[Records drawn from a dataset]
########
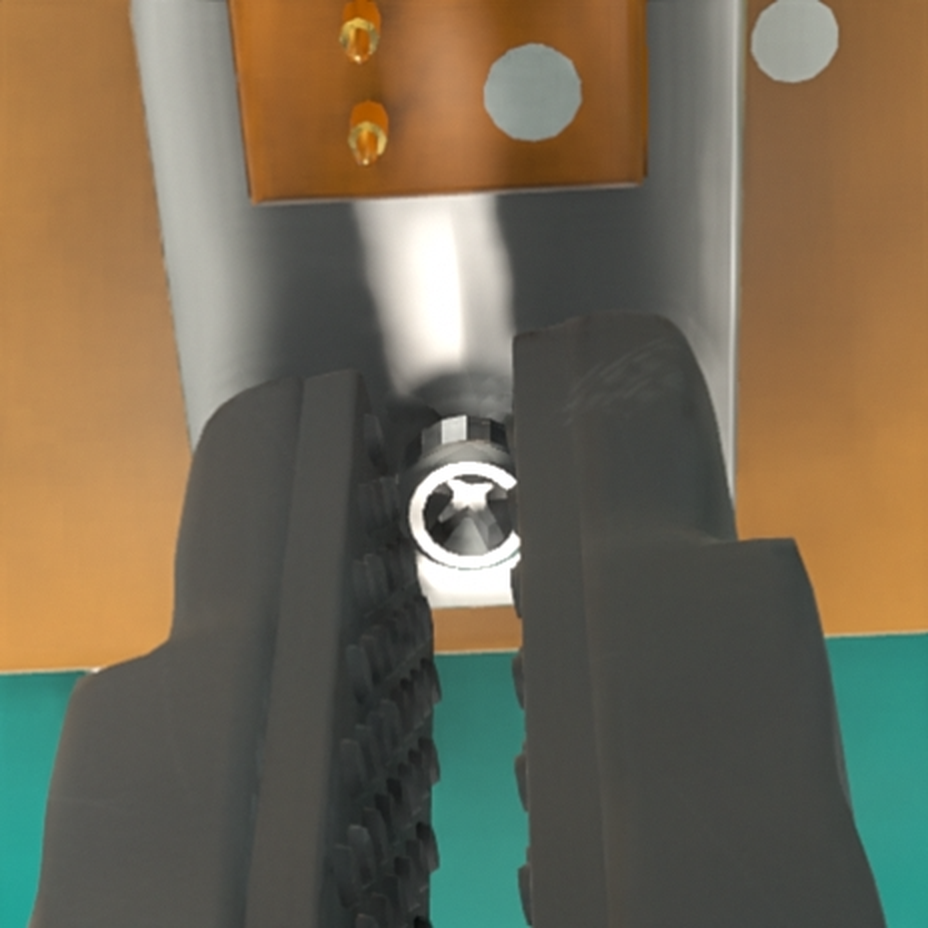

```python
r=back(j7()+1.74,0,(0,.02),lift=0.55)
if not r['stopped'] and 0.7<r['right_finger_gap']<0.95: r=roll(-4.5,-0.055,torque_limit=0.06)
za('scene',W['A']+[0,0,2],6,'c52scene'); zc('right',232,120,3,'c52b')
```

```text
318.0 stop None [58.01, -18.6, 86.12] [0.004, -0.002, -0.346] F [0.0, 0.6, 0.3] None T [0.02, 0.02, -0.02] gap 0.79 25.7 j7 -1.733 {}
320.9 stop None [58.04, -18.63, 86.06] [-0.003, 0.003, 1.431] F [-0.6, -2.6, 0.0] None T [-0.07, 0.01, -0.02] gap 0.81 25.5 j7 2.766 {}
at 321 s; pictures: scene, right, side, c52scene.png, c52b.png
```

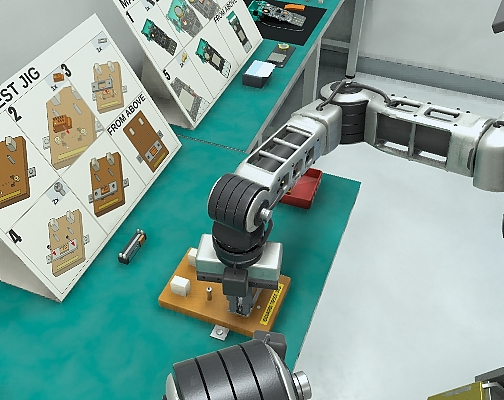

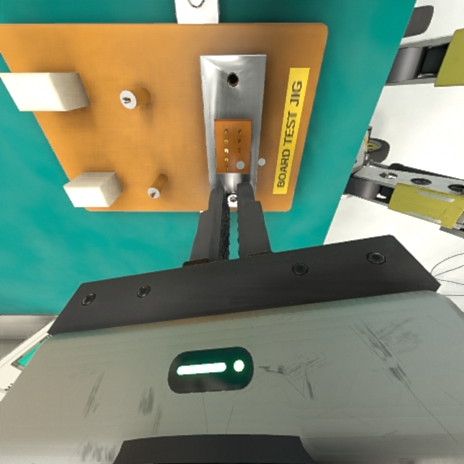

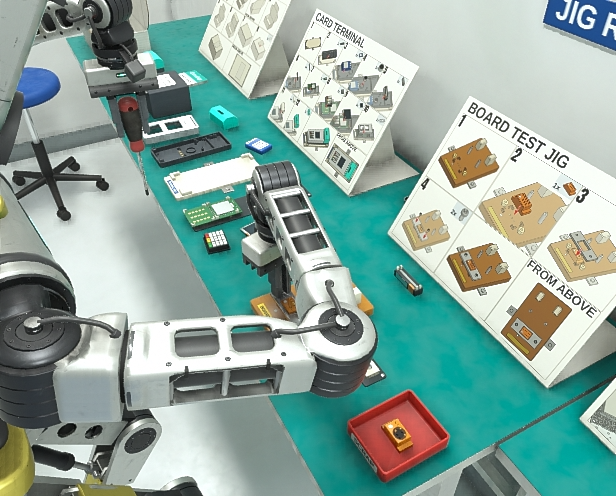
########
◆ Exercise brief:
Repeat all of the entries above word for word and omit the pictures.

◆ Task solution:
```python
r=back(j7()+1.74,0,(0,.02),lift=0.55)
if not r['stopped'] and 0.7<r['right_finger_gap']<0.95: r=roll(-4.5,-0.055,torque_limit=0.06)
za('scene',W['A']+[0,0,2],6,'c52scene'); zc('right',232,120,3,'c52b')
```

```text
318.0 stop None [58.01, -18.6, 86.12] [0.004, -0.002, -0.346] F [0.0, 0.6, 0.3] None T [0.02, 0.02, -0.02] gap 0.79 25.7 j7 -1.733 {}
320.9 stop None [58.04, -18.63, 86.06] [-0.003, 0.003, 1.431] F [-0.6, -2.6, 0.0] None T [-0.07, 0.01, -0.02] gap 0.81 25.5 j7 2.766 {}
at 321 s; pictures: scene, right, side, c52scene.png, c52b.png
```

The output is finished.